Thapsigargin inhibits a potassium conductance and stimulates calcium influx in the intact rat lens.

1. An increase in lens cell calcium has long been associated with cortical cataract. Recently, it has been shown that thapsigargin induces a rise in lens cell calcium by release from endoplasmic reticulum stores. The effects of this rise on the optical and membrane characteristics of the lens were studied in the isolated rat lens. 2. The electrical characteristics of the isolated, perifused rat lens were measured using a two-internal microelectrode technique that permits measurement of plasma membrane conductance (Gm), membrane potential (Vm) and junctional conductance in the intact lens. 3. Thapsigargin (1 microM) induced a rapid overall depolarization of Vm that was accompanied by first a decrease and then an increase in Gm. 4. Replacing external Na+ with tetraethylammonium (TEA) abolished the decrease in Gm. However, a transient increase phase was still observed. 5. The changes in conductance were further characterized by measuring 22Na+ and 45Ca2+ influxes into the isolated lens.

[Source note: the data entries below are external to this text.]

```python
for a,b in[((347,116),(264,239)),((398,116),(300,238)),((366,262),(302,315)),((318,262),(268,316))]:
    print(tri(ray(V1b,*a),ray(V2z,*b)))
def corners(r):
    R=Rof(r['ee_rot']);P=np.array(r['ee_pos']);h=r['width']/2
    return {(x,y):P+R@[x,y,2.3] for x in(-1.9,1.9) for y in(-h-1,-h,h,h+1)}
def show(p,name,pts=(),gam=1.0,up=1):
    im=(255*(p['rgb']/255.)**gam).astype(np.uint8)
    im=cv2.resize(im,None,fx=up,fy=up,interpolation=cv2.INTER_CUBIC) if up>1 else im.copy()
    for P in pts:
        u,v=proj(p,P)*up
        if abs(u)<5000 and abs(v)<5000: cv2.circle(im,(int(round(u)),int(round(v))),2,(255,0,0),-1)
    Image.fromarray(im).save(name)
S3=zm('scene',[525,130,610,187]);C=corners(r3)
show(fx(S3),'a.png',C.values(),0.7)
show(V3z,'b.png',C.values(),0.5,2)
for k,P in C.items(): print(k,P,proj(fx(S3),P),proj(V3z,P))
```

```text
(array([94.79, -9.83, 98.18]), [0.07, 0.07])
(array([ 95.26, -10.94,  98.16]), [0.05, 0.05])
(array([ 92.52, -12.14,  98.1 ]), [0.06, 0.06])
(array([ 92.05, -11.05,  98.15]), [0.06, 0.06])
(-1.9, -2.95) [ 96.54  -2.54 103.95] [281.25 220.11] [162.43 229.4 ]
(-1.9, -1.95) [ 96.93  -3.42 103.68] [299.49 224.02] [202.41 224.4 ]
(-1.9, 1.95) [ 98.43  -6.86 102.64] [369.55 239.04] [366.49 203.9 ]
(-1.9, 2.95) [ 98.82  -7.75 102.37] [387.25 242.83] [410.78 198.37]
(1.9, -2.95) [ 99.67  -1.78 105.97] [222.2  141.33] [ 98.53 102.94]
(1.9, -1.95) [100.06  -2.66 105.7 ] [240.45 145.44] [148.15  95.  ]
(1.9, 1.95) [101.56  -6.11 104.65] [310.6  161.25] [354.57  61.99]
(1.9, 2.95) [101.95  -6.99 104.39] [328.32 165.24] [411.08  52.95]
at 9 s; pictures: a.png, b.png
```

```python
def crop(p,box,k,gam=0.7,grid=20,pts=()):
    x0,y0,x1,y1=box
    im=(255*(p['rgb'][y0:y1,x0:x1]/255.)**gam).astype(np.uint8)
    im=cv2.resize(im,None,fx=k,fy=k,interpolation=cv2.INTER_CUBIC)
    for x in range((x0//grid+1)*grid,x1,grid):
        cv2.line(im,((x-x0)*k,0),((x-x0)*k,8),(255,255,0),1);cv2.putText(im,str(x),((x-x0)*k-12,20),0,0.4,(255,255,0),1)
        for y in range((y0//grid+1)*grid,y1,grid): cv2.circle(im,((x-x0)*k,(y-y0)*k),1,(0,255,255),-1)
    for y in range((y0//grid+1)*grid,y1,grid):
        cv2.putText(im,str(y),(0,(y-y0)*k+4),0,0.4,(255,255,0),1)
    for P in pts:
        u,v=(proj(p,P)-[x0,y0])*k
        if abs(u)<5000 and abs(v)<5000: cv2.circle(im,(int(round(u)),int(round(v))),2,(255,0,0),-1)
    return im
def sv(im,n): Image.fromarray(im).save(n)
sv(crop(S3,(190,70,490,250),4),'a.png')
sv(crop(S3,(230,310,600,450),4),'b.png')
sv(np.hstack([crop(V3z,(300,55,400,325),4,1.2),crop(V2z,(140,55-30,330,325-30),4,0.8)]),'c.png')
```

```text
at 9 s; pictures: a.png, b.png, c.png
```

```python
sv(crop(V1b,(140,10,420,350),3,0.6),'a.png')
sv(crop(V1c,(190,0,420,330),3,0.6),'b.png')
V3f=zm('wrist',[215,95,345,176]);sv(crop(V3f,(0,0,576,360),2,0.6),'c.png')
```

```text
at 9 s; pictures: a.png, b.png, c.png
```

Thapsigargin (1 microM) induced a transient increase in 45Ca2+, but did not affect Na+ influx. 6. The Ca2+ channel blocker La3+ (10 microM) totally inhibited the thapsigargin-induced Ca2+ influx. It also blocked the increase in Gm observed in control and in Na+-free-TEA medium. In the absence of external calcium, thapsigargin induced a small depolarization in Vm. 7. These data indicate that thapsigargin induces both a decrease in K+ conductance and an increase in Ca2+ conductance. These probably result from release of stored Ca2+ and subsequent activation of store-operated Ca2+ channels (capacitative Ca2+ entry). 8. Thapsigargin application over the time course of these experiments (24 h) had no effect on junctional conductance or on the transparency of the lens.